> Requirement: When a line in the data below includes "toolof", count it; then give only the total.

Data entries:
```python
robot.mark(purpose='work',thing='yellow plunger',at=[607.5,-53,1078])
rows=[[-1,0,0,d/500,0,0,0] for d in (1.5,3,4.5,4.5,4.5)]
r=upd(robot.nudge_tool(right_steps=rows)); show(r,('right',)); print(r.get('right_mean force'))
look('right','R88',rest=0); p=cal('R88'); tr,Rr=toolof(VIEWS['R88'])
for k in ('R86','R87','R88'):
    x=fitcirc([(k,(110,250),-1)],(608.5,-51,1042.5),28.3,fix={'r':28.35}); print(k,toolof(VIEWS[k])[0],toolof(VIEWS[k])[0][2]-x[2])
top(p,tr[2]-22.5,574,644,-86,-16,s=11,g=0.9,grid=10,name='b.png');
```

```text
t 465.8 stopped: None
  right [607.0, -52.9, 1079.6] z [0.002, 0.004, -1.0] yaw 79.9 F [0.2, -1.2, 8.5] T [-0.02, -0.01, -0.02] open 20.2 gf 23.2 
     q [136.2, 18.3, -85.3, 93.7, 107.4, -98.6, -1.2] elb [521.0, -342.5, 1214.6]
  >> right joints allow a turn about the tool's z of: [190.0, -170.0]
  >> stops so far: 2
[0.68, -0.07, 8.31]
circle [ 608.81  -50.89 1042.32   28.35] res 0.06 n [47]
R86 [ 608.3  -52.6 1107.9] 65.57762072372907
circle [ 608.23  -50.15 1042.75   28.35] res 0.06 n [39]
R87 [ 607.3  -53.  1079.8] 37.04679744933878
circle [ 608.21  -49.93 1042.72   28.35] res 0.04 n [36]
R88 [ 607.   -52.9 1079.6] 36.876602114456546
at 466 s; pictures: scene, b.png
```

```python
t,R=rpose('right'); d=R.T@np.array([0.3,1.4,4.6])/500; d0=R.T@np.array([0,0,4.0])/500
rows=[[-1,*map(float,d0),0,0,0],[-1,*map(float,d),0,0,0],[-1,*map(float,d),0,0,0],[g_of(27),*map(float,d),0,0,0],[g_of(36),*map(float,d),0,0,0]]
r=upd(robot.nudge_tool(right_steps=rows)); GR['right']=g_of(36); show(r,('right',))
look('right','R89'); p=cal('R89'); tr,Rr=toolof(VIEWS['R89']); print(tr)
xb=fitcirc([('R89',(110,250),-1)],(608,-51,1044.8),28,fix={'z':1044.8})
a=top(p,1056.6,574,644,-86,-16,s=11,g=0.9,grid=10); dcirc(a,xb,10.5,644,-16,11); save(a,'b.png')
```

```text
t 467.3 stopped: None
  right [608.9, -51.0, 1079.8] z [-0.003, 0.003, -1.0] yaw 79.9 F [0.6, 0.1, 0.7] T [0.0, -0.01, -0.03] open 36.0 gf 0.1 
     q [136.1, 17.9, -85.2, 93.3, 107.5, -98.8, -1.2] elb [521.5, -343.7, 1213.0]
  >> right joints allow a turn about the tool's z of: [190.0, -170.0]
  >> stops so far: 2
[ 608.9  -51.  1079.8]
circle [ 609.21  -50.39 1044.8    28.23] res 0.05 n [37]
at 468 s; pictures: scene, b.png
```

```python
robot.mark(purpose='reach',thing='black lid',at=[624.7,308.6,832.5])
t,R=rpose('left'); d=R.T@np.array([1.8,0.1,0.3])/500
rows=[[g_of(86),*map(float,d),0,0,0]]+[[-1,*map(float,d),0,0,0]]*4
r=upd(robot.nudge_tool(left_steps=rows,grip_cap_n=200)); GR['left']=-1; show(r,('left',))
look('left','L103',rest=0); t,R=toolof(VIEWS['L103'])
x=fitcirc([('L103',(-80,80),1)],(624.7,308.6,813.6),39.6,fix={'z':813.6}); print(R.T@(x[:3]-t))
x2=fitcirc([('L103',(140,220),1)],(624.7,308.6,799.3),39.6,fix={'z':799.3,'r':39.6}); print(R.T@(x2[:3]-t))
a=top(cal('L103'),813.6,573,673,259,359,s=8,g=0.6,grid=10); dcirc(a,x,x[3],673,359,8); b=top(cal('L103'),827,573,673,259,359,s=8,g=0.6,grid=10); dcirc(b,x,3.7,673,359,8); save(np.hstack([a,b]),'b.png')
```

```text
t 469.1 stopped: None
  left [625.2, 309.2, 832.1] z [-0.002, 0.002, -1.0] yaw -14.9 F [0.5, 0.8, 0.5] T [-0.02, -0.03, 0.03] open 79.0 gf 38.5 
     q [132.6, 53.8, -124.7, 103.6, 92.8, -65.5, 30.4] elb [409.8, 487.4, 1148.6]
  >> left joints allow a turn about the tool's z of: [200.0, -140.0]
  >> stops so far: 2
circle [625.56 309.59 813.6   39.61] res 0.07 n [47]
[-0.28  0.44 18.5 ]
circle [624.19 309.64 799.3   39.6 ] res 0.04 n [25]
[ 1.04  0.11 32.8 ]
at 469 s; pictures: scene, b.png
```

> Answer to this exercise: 4